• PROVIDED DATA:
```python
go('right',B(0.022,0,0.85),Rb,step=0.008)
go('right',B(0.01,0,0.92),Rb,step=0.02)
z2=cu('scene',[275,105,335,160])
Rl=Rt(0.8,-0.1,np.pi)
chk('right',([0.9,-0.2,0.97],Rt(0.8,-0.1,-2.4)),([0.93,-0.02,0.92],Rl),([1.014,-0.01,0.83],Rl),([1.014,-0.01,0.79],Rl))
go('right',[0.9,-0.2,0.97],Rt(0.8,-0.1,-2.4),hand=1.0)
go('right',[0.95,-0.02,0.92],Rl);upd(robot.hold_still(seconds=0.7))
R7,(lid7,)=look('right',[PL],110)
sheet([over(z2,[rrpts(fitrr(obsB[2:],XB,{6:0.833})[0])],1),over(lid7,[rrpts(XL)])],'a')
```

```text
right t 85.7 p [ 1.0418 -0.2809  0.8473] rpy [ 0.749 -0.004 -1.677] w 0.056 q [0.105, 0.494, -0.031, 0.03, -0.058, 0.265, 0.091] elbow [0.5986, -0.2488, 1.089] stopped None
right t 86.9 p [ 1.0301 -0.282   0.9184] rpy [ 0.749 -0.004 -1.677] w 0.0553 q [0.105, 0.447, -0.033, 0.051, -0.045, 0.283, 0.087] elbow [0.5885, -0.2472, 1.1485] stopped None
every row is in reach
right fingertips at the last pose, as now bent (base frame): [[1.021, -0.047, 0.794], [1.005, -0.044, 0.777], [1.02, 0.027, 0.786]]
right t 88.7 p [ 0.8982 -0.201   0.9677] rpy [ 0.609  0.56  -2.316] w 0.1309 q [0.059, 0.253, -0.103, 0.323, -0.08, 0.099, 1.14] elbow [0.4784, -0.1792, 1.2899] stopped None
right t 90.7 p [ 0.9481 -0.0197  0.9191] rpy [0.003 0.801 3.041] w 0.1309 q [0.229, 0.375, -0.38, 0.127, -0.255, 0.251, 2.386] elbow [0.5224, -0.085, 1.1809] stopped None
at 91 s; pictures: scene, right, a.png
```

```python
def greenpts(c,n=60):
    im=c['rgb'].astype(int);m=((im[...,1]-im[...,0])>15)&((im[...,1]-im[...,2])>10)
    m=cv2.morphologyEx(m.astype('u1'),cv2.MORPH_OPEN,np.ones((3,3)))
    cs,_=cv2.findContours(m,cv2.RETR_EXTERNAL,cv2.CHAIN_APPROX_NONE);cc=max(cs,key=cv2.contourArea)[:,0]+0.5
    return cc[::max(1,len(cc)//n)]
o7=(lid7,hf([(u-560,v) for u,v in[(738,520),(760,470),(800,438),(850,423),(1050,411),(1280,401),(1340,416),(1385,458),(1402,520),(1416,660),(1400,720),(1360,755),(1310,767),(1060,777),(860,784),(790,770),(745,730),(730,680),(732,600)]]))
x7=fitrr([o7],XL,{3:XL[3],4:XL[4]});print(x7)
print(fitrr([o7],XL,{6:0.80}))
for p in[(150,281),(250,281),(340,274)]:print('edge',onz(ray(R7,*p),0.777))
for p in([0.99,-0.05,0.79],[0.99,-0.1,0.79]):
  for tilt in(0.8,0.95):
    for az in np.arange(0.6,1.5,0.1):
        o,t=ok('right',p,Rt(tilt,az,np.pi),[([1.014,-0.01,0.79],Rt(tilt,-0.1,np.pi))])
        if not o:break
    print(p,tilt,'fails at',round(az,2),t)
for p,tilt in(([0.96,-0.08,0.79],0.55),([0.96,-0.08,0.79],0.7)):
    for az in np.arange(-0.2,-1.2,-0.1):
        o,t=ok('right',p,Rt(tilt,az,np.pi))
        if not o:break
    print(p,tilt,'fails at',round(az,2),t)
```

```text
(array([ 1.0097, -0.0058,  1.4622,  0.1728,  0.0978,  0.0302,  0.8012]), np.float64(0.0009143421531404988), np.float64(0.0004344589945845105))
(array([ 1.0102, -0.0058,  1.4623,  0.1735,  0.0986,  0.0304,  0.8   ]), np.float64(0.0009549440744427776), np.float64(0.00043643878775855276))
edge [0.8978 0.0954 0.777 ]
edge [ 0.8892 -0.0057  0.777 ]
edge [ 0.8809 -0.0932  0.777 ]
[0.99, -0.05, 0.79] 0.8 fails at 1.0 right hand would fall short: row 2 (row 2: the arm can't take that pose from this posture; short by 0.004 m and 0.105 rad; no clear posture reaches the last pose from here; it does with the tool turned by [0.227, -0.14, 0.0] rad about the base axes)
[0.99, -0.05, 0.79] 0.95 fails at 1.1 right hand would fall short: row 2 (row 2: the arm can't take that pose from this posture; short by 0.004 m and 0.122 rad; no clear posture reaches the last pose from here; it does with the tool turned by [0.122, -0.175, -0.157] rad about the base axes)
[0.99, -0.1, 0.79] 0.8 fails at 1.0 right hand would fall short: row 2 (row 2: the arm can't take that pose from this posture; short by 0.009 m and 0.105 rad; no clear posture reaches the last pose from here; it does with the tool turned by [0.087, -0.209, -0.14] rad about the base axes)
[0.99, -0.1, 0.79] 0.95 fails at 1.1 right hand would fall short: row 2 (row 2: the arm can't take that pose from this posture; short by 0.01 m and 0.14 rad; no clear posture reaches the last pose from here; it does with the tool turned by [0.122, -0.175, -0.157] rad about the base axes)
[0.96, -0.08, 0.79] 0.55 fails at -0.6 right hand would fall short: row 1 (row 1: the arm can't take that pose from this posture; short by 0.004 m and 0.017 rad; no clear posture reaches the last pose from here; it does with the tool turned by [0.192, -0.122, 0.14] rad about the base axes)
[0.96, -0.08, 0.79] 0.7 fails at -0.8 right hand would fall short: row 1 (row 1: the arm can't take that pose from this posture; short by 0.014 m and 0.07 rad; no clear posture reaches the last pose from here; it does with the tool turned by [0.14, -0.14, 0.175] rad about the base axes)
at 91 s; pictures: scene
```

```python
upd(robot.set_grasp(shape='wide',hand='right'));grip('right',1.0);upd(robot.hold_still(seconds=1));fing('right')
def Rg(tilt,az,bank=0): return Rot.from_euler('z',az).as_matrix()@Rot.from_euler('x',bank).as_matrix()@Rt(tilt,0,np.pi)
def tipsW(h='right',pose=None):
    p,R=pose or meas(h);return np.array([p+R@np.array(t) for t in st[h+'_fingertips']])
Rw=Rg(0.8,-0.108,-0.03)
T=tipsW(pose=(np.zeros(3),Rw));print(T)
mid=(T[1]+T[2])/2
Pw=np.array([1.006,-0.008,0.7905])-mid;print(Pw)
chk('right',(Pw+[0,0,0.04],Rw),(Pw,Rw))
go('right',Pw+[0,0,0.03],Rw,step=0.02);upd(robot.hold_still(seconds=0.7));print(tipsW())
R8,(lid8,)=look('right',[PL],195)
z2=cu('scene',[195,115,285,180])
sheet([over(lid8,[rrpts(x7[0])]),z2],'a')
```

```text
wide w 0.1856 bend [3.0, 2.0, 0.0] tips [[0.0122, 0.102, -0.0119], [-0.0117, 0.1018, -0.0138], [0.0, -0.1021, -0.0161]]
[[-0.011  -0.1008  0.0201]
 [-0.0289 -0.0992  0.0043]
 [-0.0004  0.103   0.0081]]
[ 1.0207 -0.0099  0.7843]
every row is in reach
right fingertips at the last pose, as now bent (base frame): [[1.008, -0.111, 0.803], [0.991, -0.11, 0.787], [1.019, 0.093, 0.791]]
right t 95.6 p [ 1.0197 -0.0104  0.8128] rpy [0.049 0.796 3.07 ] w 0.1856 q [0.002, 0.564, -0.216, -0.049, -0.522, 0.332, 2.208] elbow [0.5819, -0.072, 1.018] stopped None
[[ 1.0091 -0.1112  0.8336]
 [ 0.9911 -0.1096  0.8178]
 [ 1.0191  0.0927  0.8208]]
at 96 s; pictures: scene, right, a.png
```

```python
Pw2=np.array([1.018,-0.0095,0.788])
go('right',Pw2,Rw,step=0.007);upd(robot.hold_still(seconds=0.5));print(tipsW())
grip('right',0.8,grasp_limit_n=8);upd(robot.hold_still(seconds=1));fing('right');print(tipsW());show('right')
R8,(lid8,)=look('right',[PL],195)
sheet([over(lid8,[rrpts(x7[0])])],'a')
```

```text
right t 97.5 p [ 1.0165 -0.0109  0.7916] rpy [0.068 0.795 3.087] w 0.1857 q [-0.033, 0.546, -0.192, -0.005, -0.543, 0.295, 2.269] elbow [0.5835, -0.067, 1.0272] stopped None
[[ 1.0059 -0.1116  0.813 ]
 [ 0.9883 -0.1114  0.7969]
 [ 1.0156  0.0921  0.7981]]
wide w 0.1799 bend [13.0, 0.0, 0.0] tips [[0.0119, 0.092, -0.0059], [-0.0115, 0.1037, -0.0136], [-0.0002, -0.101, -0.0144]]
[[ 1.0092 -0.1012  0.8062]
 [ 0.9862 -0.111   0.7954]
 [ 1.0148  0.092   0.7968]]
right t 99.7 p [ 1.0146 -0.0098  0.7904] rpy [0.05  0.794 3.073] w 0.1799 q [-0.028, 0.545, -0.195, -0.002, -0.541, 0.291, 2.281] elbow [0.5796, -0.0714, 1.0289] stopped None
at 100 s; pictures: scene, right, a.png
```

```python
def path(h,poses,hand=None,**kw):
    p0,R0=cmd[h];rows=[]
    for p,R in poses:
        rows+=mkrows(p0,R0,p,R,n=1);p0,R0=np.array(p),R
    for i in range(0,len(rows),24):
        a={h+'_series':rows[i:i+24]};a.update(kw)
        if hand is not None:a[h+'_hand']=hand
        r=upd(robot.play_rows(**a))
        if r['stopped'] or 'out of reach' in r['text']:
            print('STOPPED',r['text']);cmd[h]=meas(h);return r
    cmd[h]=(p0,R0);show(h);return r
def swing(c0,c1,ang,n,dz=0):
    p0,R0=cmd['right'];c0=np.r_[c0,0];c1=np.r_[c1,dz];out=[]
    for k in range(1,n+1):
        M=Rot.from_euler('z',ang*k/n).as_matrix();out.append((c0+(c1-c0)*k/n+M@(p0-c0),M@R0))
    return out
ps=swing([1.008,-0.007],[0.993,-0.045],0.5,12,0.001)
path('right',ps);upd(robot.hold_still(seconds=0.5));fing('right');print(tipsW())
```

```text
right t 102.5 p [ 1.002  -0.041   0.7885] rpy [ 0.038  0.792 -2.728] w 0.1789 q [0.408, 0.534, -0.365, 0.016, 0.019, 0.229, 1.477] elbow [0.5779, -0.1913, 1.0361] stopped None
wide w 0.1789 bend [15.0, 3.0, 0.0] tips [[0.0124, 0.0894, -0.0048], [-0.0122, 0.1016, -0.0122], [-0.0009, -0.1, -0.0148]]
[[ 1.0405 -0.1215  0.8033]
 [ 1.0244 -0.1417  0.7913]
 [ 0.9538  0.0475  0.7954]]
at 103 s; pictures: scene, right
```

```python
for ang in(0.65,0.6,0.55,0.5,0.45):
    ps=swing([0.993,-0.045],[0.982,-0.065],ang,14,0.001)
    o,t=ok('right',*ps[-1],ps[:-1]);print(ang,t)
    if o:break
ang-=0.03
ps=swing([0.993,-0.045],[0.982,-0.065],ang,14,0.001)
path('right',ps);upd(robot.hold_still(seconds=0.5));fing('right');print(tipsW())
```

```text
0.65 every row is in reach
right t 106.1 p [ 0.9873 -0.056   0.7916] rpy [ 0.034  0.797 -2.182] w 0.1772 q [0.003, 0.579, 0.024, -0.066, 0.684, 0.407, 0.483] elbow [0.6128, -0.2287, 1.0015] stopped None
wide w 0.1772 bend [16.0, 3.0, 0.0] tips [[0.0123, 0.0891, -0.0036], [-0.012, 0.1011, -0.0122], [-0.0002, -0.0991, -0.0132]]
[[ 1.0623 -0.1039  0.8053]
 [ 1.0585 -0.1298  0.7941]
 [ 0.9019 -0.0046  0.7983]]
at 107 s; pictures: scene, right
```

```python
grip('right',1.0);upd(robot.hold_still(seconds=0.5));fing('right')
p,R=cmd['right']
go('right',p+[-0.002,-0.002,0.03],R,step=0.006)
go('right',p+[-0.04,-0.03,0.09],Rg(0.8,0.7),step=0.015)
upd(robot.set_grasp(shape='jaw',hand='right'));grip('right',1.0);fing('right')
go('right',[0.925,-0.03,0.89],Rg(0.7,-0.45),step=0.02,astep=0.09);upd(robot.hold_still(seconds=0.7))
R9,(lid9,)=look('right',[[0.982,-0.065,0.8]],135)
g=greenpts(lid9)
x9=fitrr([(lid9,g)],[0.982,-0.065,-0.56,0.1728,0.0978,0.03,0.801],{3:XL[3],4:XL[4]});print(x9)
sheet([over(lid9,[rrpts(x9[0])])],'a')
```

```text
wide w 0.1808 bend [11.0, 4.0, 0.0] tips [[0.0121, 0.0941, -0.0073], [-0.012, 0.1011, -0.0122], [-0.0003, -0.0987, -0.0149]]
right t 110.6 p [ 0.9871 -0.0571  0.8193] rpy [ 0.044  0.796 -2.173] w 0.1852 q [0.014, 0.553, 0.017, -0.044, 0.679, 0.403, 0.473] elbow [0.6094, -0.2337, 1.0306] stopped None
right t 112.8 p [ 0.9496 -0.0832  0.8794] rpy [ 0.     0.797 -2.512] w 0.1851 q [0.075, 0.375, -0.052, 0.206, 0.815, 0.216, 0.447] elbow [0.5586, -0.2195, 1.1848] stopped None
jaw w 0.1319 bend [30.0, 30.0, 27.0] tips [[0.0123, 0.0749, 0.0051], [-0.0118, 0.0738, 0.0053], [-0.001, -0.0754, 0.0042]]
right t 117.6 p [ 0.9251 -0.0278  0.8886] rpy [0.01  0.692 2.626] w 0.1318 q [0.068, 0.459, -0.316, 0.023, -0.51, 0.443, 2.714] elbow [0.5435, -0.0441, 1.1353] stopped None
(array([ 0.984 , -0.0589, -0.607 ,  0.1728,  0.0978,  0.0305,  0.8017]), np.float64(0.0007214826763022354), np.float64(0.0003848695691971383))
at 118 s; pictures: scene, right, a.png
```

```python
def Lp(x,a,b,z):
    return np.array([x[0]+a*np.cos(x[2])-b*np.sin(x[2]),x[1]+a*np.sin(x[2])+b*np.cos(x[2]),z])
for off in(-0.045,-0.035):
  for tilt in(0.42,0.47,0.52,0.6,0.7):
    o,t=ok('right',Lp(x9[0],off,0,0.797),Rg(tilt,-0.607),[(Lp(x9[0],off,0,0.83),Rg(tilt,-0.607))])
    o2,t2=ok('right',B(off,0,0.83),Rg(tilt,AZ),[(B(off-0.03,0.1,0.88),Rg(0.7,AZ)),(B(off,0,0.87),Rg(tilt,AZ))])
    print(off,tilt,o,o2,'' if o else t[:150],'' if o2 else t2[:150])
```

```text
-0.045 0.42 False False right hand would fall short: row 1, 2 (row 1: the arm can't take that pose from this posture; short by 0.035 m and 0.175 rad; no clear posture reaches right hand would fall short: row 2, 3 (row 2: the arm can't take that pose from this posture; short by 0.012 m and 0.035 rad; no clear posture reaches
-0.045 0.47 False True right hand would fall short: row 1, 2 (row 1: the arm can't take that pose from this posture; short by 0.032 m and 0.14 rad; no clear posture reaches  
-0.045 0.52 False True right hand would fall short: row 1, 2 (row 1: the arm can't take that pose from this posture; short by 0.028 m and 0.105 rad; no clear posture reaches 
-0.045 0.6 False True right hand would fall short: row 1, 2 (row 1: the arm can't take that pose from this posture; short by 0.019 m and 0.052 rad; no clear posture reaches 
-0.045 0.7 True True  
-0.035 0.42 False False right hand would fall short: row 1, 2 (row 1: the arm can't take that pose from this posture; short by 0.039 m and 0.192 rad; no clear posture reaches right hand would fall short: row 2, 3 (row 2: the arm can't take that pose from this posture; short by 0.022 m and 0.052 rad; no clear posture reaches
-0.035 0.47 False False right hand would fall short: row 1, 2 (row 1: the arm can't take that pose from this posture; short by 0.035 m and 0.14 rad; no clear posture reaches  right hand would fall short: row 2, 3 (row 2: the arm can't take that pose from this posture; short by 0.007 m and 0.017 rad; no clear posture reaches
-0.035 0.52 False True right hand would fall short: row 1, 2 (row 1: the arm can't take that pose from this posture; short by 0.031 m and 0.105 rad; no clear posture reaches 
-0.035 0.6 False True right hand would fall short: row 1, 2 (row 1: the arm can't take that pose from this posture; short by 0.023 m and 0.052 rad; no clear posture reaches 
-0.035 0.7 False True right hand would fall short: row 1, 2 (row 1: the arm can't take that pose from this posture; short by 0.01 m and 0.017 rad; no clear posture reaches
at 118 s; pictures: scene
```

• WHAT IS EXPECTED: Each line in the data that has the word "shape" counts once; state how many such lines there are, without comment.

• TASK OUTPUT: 2